Aristote l'a dit : c'est le fond des choses, non la forme des vers, qui fait le poète et qui constitue la poésie. Or si le charme des vers d'Homère n'était pas de l'essence de la poésie; si on la concevait dénuée de cette cadence harmonieuse et imitative, qui animait tout, qui exprimait tout; exigera-t-elle des vers sans rhythme, et dont le mouvement irrégulier n'imite jamais presque rien.

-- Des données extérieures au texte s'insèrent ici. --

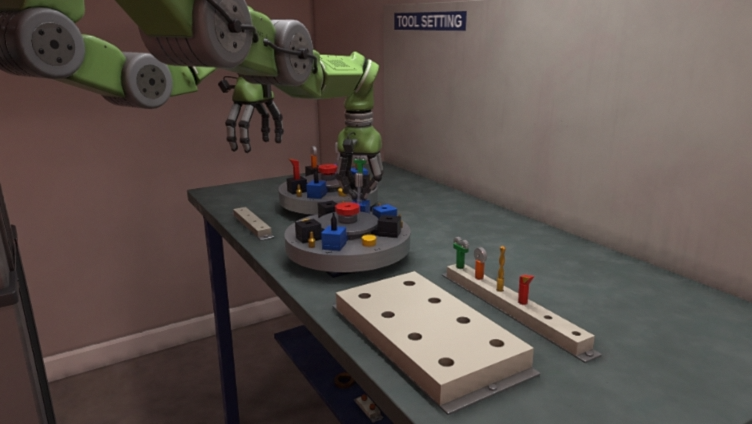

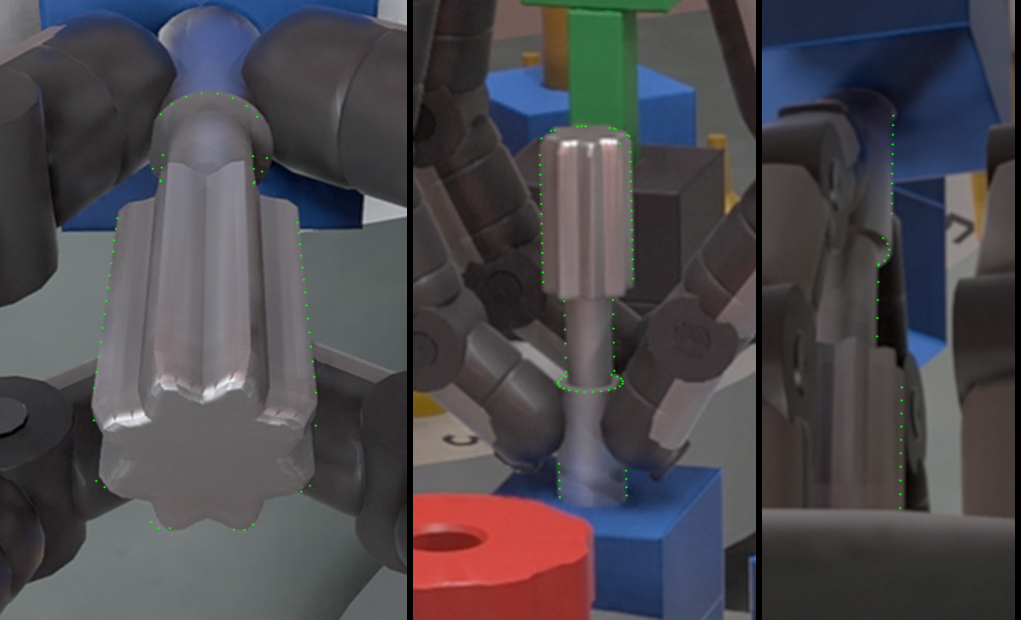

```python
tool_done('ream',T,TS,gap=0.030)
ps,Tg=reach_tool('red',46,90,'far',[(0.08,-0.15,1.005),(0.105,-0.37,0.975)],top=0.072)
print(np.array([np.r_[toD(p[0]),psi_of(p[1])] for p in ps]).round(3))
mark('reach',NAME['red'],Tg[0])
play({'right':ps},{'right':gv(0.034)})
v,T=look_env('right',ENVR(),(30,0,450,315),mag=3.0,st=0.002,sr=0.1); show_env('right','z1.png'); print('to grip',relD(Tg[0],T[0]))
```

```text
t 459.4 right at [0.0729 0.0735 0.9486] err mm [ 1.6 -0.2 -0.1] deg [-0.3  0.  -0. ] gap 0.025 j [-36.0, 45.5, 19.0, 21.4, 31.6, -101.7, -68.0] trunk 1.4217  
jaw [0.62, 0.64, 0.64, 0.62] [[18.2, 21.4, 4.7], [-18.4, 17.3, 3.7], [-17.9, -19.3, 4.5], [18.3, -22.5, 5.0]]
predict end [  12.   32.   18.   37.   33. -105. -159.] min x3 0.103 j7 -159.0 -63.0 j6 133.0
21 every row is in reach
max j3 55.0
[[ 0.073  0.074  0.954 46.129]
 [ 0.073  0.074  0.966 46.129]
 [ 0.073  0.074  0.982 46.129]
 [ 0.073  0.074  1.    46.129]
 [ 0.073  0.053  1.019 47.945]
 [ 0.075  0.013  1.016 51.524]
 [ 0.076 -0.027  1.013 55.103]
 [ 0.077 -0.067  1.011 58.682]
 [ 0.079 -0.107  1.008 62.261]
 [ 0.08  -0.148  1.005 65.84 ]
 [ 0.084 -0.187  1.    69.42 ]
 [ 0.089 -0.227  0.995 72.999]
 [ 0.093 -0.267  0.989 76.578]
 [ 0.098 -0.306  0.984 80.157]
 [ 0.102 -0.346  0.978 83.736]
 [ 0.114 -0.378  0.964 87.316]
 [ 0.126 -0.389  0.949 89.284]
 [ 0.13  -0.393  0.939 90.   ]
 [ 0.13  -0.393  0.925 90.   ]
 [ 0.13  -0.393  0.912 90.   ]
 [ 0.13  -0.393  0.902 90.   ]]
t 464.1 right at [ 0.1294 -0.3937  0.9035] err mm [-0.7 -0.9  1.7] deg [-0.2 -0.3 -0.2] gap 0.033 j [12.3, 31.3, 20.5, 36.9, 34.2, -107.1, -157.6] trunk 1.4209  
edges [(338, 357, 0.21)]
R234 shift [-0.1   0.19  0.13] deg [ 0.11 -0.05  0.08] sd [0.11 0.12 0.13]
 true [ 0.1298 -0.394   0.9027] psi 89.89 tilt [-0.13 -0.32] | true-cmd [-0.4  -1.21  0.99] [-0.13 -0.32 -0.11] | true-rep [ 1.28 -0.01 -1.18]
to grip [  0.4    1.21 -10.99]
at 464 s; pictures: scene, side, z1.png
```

Un vers italien, un vers allemand, un vers anglais, n'a ni cadence, ni mesure sensible pour une oreille française; un vers français n'en a guère plus pour l'oreille de nos voisins : personne, même aujourd'hui, ne peut dire qu'il sente bien distinctement le rhythme du vers senaire des anciens, du vers de Térence et d'Euripide. Il n'y aurait donc pour nous ni poésie dramatique, ancienne, ni aucune espèce de poésie étrangère, comme il n'y aurait pour les étrangers aucune espèce de poésie française; et le vers qui varie sans cesse d'une langue à l'autre au point d'être méconnaissable pour qui n'y est point accoutumé, serait pourtant un attribut inséparable de la poésie! C'est ce qui me semble aussi difficile à soutenir qu'à concevoir.

Élém, de Littér. IV.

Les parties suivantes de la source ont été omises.